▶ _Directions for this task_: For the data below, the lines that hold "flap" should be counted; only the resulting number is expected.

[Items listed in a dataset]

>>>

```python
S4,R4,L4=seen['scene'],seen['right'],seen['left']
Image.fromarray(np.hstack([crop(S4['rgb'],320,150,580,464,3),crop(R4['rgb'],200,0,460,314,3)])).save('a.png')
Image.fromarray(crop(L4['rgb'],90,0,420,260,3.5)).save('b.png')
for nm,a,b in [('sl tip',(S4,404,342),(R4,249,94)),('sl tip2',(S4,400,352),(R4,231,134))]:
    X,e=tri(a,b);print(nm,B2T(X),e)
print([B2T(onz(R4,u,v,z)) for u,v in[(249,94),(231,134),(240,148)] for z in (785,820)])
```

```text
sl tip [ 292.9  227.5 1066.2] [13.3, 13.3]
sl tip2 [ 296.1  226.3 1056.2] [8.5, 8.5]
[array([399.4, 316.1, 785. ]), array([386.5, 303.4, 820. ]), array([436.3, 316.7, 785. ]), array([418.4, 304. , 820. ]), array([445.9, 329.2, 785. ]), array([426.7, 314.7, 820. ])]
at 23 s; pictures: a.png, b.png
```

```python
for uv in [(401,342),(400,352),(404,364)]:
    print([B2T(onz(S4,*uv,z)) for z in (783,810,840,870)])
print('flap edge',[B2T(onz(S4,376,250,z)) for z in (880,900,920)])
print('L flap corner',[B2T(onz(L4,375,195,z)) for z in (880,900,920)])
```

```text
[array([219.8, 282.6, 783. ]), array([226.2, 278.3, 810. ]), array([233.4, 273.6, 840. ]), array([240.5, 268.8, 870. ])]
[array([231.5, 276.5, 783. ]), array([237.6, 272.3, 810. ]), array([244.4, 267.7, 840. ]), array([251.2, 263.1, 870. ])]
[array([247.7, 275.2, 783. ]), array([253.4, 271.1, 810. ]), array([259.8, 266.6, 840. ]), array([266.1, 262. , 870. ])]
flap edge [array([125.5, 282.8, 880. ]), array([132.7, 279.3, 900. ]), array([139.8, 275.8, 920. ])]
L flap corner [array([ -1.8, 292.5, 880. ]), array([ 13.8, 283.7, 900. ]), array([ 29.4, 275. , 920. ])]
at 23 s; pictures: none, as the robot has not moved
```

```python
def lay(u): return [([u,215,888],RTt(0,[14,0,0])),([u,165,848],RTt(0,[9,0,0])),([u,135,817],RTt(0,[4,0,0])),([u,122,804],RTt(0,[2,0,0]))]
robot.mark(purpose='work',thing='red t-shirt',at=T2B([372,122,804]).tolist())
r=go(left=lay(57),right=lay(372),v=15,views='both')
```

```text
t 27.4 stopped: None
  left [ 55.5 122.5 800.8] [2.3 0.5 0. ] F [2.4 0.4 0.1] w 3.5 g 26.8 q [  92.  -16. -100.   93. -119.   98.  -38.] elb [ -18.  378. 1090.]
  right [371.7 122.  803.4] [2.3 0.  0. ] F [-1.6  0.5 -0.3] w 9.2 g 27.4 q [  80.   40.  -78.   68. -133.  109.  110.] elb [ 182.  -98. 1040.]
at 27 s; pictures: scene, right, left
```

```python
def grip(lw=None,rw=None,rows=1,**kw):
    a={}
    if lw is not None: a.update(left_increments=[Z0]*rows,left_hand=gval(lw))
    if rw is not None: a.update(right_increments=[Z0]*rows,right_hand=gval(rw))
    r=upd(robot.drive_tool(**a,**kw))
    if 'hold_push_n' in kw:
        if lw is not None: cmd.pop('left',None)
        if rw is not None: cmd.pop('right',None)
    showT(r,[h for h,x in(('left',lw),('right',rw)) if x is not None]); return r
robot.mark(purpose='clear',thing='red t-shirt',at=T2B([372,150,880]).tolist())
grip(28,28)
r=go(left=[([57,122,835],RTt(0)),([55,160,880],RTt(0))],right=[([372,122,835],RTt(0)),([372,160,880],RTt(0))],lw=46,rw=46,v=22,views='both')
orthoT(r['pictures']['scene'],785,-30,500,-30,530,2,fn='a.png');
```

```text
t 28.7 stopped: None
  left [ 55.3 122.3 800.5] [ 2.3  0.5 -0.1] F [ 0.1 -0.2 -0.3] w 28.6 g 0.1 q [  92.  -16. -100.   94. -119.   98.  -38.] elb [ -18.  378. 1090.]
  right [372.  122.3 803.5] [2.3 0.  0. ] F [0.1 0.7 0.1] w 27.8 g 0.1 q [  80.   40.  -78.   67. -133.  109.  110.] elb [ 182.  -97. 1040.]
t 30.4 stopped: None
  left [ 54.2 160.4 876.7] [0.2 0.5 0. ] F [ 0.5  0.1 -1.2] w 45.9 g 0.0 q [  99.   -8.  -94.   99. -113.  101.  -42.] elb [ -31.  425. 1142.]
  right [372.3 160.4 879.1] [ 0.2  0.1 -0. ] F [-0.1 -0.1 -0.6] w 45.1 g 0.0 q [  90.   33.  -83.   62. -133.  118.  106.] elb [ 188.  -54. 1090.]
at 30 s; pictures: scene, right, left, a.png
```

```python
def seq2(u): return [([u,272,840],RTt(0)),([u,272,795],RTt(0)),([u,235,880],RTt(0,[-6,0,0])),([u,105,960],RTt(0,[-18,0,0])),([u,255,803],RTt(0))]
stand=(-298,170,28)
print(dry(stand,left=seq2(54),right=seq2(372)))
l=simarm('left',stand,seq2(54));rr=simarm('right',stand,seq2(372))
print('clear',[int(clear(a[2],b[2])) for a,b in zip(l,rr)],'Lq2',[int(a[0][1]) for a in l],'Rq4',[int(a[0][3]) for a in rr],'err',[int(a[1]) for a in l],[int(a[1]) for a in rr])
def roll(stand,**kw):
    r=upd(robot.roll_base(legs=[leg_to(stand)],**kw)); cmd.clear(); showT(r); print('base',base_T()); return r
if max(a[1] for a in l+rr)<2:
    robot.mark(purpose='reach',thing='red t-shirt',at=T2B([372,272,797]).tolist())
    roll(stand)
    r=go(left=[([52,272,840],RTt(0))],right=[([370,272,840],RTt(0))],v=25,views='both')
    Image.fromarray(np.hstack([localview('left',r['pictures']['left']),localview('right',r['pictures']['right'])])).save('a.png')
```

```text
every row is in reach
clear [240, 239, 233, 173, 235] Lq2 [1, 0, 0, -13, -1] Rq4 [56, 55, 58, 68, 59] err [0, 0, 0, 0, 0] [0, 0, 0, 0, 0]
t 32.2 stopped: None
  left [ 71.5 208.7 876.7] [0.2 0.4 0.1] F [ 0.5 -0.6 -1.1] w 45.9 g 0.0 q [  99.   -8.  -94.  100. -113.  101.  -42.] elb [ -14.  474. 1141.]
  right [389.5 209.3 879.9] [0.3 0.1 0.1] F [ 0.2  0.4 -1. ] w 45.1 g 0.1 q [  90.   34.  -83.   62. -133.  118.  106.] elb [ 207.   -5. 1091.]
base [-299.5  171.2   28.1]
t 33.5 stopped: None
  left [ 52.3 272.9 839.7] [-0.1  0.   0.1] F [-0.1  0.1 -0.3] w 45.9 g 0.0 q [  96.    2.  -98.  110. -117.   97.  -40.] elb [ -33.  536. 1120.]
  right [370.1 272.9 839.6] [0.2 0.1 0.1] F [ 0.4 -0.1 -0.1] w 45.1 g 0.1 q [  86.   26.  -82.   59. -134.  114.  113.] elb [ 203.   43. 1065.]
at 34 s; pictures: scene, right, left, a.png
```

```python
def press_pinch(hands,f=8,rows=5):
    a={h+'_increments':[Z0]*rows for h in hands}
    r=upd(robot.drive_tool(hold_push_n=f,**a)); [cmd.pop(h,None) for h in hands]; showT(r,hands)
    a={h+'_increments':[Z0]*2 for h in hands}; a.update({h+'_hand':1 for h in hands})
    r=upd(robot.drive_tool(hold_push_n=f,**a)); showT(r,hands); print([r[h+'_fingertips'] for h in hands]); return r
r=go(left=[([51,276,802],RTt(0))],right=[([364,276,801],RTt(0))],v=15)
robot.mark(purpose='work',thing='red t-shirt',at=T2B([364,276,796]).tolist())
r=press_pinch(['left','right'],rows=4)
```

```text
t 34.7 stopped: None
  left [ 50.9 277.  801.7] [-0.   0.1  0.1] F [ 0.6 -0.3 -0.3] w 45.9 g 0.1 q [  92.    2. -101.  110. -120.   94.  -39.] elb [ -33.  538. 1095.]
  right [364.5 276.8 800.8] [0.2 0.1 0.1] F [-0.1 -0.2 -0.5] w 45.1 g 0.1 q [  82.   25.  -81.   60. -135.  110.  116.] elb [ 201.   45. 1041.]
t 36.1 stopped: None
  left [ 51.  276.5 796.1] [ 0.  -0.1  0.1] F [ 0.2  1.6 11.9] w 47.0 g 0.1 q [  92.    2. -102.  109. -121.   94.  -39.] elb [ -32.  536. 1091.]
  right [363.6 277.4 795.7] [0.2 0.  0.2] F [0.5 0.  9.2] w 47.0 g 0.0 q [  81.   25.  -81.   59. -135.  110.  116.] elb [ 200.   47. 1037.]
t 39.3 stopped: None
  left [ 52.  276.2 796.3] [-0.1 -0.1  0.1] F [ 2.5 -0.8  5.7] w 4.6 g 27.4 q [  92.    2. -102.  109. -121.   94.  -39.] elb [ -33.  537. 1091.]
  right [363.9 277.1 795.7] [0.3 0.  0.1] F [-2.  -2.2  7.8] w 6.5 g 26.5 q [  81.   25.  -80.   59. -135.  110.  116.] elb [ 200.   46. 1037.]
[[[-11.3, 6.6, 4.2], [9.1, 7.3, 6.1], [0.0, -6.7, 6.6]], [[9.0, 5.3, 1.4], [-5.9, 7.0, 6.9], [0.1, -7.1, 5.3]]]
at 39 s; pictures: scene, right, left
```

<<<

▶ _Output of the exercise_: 4